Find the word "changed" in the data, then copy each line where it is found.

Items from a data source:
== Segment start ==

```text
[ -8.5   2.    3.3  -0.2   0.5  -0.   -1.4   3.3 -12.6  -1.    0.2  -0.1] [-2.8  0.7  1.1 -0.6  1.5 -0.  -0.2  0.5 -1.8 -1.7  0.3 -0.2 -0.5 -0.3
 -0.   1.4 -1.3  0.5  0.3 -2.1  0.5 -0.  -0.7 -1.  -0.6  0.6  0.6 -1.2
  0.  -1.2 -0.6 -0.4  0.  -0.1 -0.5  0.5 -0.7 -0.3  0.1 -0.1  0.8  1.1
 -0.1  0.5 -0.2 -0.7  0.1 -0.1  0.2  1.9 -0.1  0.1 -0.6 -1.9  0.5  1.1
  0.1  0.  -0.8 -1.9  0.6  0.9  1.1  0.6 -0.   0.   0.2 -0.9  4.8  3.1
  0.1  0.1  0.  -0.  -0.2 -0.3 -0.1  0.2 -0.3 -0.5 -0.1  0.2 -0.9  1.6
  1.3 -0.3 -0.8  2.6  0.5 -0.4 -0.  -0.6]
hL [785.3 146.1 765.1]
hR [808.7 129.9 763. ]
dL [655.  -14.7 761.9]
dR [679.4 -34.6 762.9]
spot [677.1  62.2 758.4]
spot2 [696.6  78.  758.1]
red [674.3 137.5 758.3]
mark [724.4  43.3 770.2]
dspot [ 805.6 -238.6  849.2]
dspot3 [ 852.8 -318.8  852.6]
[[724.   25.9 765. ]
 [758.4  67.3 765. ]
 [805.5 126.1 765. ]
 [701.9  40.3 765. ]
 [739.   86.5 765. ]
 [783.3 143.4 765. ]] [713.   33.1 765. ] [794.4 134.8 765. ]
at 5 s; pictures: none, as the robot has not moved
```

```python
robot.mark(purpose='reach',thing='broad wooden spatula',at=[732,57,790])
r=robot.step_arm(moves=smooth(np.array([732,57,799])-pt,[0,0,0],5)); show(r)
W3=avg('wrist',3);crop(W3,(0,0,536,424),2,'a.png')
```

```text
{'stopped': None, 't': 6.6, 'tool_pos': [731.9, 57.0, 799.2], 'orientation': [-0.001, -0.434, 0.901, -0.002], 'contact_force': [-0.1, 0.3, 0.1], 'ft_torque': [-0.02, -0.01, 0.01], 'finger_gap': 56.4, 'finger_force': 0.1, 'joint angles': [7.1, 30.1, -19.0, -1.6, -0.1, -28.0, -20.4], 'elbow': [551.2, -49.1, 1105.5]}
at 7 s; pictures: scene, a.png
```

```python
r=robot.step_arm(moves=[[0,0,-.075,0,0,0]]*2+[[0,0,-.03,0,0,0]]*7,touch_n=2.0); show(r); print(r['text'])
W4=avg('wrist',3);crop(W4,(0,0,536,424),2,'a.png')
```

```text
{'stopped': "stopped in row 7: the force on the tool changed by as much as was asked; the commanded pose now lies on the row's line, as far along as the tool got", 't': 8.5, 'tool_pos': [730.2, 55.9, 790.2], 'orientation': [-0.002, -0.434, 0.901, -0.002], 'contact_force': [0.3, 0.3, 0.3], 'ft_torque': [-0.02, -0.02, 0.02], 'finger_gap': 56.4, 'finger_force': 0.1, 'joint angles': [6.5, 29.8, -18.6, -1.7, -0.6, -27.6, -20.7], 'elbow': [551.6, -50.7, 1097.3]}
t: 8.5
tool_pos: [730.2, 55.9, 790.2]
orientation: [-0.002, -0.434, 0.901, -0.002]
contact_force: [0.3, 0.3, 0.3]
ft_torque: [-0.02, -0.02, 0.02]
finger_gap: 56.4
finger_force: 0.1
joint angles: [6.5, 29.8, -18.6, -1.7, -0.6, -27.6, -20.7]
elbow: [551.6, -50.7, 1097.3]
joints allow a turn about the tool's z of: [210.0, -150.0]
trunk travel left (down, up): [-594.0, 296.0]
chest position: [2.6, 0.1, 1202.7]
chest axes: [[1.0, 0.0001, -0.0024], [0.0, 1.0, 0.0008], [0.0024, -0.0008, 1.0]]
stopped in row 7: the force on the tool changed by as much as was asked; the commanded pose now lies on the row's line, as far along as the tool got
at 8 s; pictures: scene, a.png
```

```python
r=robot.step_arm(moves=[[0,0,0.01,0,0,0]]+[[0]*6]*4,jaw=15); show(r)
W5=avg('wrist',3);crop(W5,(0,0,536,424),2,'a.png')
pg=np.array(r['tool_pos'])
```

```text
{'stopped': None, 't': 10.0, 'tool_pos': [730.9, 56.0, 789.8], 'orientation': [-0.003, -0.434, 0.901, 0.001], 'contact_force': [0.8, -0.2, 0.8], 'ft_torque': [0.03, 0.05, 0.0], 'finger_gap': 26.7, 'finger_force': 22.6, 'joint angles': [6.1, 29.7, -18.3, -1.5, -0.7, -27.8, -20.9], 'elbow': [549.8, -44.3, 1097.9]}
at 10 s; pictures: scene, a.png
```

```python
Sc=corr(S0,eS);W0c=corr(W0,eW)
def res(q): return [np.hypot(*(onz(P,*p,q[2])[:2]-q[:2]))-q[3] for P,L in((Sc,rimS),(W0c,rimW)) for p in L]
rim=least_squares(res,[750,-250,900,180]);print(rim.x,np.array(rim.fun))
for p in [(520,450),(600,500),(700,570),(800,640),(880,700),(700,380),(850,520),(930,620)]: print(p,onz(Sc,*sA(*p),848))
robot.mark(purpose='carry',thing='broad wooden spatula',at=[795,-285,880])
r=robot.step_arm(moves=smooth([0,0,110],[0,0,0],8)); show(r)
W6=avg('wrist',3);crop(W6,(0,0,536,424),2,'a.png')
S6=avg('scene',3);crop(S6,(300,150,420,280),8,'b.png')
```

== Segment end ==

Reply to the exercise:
{'stopped': "stopped in row 7: the force on the tool changed by as much as was asked; the commanded pose now lies on the row's line, as far along as the tool got", 't': 8.5, 'tool_pos': [730.2, 55.9, 790.2], 'orientation': [-0.002, -0.434, 0.901, -0.002], 'contact_force': [0.3, 0.3, 0.3], 'ft_torque': [-0.02, -0.02, 0.02], 'finger_gap': 56.4, 'finger_force': 0.1, 'joint angles': [6.5, 29.8, -18.6, -1.7, -0.6, -27.6, -20.7], 'elbow': [551.6, -50.7, 1097.3]}
stopped in row 7: the force on the tool changed by as much as was asked; the commanded pose now lies on the row's line, as far along as the tool got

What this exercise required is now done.